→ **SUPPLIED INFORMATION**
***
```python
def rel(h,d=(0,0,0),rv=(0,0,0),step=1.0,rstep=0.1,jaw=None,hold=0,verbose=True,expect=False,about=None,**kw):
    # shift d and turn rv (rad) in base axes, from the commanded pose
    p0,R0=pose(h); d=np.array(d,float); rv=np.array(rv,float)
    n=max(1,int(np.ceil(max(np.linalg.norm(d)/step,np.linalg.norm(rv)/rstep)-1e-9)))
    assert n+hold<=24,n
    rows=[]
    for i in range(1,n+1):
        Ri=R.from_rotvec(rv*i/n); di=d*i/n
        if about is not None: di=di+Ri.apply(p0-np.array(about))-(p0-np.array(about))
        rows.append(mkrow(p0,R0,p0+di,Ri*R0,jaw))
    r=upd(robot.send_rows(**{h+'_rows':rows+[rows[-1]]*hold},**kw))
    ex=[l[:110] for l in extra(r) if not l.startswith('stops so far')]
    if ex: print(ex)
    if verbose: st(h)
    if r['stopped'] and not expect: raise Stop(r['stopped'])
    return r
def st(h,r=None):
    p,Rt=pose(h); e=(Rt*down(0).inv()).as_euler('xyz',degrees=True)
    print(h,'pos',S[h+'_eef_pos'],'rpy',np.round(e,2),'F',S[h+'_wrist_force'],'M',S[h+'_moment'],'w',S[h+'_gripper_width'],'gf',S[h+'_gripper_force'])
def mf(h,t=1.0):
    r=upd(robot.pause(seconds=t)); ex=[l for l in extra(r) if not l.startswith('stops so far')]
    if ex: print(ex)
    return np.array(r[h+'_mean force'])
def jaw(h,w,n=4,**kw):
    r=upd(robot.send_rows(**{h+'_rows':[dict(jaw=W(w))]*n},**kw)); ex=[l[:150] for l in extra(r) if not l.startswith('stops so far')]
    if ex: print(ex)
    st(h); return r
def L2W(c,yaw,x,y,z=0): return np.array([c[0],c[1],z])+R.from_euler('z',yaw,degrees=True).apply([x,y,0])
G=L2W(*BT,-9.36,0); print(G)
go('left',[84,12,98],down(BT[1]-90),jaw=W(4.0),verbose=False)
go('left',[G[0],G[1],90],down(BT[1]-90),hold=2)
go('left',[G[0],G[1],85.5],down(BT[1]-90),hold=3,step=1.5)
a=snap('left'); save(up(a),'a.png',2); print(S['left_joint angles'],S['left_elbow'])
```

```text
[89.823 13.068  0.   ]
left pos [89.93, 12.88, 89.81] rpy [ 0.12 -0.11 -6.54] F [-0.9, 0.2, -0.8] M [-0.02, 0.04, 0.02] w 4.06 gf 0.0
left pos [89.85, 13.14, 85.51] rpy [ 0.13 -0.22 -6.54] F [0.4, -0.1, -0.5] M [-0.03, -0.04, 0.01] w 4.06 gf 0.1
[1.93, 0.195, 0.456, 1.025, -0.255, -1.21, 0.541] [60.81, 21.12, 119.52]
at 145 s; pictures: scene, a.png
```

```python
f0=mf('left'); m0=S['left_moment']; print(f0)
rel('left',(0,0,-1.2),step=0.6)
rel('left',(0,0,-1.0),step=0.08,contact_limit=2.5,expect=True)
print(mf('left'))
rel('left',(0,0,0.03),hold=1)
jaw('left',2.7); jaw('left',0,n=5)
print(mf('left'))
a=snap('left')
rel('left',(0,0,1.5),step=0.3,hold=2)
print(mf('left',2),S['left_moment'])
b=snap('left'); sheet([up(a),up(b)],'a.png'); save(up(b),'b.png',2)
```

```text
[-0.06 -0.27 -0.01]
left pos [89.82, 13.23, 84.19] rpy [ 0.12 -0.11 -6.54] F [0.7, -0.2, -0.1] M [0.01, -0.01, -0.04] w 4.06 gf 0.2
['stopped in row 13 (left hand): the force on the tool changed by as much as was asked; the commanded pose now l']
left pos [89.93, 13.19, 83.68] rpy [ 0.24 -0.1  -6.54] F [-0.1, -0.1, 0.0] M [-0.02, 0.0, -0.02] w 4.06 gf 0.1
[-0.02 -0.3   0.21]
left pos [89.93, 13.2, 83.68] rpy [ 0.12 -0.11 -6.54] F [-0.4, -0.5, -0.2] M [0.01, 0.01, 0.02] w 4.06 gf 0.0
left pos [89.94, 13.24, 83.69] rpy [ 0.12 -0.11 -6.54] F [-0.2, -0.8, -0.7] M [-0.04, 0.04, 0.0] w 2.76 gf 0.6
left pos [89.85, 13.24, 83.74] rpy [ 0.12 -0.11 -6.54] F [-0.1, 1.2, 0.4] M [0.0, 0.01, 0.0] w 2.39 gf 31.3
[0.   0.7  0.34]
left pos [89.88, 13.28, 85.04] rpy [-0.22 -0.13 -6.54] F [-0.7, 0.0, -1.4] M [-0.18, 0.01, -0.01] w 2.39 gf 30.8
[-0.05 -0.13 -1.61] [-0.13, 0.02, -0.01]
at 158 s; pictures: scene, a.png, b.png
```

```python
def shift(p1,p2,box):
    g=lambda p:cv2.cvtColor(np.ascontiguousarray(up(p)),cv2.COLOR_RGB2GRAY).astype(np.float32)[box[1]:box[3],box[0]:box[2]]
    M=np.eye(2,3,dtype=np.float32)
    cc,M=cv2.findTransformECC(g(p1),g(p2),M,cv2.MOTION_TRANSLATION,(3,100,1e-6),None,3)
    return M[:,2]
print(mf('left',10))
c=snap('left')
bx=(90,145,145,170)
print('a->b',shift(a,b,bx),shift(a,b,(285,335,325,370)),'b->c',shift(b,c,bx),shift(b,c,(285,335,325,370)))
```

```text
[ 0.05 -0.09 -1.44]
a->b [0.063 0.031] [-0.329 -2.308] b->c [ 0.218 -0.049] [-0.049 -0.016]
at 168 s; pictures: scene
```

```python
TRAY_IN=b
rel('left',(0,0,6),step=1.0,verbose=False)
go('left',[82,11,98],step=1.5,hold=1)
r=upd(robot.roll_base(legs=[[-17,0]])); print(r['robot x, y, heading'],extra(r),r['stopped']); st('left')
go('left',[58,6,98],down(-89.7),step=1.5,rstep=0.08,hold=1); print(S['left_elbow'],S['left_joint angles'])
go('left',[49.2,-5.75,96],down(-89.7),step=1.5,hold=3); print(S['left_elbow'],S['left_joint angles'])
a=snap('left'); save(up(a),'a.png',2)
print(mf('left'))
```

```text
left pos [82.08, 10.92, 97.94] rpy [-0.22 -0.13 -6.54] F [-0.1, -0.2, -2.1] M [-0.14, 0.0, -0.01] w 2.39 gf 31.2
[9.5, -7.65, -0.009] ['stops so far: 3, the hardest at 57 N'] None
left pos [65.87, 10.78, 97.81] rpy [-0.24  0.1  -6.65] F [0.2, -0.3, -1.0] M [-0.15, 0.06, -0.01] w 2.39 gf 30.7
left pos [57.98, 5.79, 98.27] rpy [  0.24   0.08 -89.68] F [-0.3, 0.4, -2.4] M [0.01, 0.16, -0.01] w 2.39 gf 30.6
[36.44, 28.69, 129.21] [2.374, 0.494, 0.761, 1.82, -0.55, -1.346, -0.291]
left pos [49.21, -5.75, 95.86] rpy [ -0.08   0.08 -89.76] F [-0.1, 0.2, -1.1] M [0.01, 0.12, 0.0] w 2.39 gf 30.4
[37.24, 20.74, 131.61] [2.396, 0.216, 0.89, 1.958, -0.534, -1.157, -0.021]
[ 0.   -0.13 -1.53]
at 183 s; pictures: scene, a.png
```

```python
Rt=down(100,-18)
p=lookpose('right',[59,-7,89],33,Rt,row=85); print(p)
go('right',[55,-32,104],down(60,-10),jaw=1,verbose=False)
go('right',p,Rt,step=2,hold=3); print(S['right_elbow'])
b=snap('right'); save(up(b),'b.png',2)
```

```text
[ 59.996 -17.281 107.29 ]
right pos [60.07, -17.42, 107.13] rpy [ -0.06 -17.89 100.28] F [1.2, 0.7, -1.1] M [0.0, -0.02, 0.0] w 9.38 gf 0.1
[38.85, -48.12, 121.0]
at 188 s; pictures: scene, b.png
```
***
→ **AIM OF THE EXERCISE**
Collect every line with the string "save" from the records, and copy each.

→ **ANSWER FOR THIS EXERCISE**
a=snap('left'); save(up(a),'a.png',2); print(S['left_joint angles'],S['left_elbow'])
b=snap('left'); sheet([up(a),up(b)],'a.png'); save(up(b),'b.png',2)
a=snap('left'); save(up(a),'a.png',2)
b=snap('right'); save(up(b),'b.png',2)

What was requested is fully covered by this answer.